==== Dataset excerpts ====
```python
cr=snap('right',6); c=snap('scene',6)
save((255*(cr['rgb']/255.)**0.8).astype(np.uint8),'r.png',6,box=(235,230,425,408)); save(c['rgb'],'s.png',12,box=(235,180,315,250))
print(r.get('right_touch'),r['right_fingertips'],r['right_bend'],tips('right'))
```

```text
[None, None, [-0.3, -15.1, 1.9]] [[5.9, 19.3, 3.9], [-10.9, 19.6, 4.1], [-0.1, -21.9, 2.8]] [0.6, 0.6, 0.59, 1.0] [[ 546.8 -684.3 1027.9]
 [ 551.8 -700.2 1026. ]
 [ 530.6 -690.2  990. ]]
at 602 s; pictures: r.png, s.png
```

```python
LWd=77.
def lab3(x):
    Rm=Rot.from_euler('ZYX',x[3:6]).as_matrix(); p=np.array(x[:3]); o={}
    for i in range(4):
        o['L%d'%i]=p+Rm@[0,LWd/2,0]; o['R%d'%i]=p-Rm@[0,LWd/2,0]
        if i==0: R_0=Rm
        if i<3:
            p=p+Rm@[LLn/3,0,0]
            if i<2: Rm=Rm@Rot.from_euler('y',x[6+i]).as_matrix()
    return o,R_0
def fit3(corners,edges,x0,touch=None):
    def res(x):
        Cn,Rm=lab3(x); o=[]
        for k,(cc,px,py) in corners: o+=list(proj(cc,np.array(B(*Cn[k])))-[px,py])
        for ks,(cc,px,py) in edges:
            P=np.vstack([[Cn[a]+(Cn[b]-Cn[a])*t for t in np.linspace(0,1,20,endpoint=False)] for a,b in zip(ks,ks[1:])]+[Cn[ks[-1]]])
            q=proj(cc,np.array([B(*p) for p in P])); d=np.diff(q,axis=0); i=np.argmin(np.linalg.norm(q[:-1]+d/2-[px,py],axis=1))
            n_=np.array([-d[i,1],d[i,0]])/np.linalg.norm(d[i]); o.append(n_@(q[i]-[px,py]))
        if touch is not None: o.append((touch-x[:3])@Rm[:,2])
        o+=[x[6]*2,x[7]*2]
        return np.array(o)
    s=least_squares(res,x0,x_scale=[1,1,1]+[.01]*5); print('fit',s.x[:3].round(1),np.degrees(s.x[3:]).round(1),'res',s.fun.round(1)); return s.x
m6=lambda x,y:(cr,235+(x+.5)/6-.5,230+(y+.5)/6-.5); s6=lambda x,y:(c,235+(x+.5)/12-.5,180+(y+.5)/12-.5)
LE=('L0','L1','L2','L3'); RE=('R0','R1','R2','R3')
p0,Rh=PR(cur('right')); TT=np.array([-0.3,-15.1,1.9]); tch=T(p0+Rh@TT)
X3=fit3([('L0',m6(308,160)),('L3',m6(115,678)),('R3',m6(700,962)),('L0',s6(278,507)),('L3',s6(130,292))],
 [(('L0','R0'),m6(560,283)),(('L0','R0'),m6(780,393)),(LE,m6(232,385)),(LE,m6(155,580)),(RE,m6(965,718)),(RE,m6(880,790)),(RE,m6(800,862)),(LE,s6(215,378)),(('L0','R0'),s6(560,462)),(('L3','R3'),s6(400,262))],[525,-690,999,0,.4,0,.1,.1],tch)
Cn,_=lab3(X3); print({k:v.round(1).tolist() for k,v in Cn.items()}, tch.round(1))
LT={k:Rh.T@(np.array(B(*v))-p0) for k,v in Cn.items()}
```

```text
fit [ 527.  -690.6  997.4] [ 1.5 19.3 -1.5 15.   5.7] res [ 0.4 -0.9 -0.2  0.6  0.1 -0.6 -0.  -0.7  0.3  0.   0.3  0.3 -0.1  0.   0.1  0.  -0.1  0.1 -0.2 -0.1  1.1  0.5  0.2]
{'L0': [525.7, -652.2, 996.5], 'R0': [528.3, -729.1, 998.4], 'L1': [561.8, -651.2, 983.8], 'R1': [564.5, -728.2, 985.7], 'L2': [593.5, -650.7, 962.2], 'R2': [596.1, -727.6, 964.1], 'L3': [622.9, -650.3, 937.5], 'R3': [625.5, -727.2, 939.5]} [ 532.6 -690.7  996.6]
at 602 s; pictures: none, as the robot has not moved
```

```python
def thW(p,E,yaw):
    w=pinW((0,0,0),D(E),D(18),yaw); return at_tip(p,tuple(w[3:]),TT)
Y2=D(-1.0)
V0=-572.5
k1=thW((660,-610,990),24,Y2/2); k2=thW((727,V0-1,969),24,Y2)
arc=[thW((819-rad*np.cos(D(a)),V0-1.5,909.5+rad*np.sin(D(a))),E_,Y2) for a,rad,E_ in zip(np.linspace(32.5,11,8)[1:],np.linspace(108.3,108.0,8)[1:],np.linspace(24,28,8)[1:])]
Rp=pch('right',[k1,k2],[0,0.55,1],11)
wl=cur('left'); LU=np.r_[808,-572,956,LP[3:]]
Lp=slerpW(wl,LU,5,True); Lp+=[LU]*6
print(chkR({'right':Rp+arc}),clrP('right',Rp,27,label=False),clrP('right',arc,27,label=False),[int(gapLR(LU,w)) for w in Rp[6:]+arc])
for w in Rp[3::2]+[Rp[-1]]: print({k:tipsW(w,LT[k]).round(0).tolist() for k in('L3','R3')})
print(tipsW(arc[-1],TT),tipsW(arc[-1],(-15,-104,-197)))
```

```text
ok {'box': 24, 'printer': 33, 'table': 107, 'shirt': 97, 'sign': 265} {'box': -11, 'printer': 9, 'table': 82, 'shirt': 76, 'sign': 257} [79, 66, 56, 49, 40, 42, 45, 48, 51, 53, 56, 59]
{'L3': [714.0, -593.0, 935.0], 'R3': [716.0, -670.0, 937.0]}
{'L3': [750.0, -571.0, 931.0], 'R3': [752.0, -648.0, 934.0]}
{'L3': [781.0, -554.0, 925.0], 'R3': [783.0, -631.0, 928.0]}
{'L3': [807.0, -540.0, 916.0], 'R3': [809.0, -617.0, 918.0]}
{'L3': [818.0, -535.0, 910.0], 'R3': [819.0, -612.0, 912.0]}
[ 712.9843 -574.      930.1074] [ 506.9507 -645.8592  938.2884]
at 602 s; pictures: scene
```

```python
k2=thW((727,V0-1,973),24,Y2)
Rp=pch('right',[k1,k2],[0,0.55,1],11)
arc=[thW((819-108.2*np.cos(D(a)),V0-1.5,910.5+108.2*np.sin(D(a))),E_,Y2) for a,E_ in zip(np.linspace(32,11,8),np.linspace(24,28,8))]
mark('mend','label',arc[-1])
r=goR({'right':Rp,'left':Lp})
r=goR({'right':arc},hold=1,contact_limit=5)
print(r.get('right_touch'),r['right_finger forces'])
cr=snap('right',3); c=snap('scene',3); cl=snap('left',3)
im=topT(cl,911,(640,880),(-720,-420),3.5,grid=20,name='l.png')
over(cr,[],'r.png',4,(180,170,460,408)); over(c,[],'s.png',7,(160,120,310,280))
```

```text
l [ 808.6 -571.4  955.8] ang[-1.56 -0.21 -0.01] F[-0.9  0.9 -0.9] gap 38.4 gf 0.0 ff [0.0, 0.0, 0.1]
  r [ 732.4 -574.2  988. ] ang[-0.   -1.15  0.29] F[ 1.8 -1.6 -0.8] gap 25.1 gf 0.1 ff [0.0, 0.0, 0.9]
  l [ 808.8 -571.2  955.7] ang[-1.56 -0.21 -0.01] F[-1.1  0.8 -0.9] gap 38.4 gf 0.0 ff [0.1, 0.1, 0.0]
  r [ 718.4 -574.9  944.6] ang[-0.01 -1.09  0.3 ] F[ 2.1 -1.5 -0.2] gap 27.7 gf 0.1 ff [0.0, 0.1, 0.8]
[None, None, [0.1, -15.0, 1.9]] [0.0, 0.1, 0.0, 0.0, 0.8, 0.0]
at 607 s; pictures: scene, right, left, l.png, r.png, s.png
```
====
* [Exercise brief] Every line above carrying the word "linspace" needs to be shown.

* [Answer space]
            P=np.vstack([[Cn[a]+(Cn[b]-Cn[a])*t for t in np.linspace(0,1,20,endpoint=False)] for a,b in zip(ks,ks[1:])]+[Cn[ks[-1]]])
arc=[thW((819-rad*np.cos(D(a)),V0-1.5,909.5+rad*np.sin(D(a))),E_,Y2) for a,rad,E_ in zip(np.linspace(32.5,11,8)[1:],np.linspace(108.3,108.0,8)[1:],np.linspace(24,28,8)[1:])]
arc=[thW((819-108.2*np.cos(D(a)),V0-1.5,910.5+108.2*np.sin(D(a))),E_,Y2) for a,E_ in zip(np.linspace(32,11,8),np.linspace(24,28,8))]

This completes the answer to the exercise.